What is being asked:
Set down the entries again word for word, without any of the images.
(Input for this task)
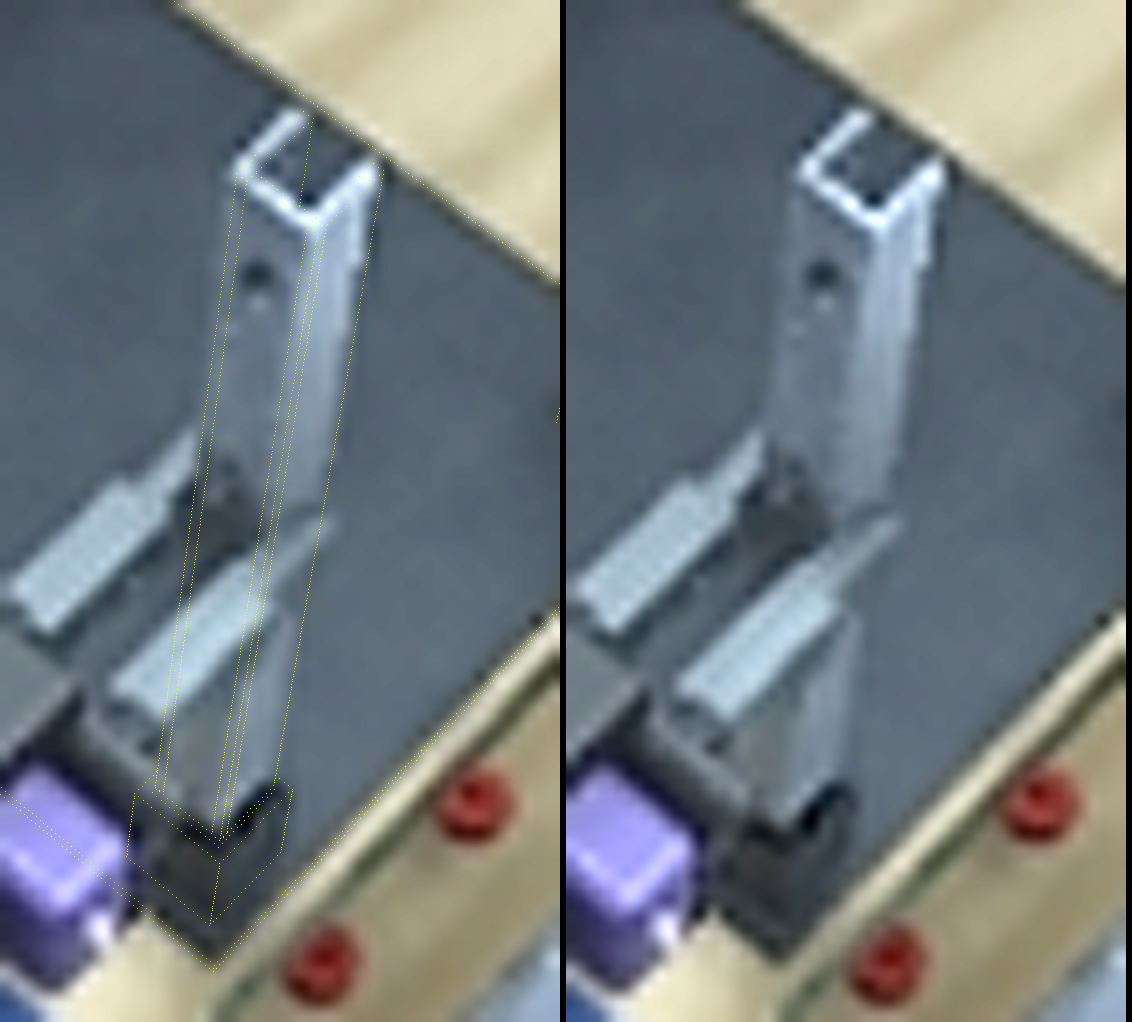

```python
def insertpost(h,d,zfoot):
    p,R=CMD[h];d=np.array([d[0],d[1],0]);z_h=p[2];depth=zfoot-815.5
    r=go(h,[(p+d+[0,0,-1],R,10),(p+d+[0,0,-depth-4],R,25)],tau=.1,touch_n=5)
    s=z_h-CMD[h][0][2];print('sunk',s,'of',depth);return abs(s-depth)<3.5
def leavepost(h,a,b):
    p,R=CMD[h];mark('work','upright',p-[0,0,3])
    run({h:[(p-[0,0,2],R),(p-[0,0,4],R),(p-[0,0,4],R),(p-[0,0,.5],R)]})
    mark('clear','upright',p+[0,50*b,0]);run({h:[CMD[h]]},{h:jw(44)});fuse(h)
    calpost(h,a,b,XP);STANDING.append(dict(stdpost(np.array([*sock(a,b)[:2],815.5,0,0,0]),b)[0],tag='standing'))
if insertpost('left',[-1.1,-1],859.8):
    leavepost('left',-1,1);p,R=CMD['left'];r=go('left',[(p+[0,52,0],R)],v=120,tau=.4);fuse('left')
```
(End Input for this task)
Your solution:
```python
def insertpost(h,d,zfoot):
    p,R=CMD[h];d=np.array([d[0],d[1],0]);z_h=p[2];depth=zfoot-815.5
    r=go(h,[(p+d+[0,0,-1],R,10),(p+d+[0,0,-depth-4],R,25)],tau=.1,touch_n=5)
    s=z_h-CMD[h][0][2];print('sunk',s,'of',depth);return abs(s-depth)<3.5
def leavepost(h,a,b):
    p,R=CMD[h];mark('work','upright',p-[0,0,3])
    run({h:[(p-[0,0,2],R),(p-[0,0,4],R),(p-[0,0,4],R),(p-[0,0,.5],R)]})
    mark('clear','upright',p+[0,50*b,0]);run({h:[CMD[h]]},{h:jw(44)});fuse(h)
    calpost(h,a,b,XP);STANDING.append(dict(stdpost(np.array([*sock(a,b)[:2],815.5,0,0,0]),b)[0],tag='standing'))
if insertpost('left',[-1.1,-1],859.8):
    leavepost('left',-1,1);p,R=CMD['left'];r=go('left',[(p+[0,52,0],R)],v=120,tau=.4);fuse('left')
```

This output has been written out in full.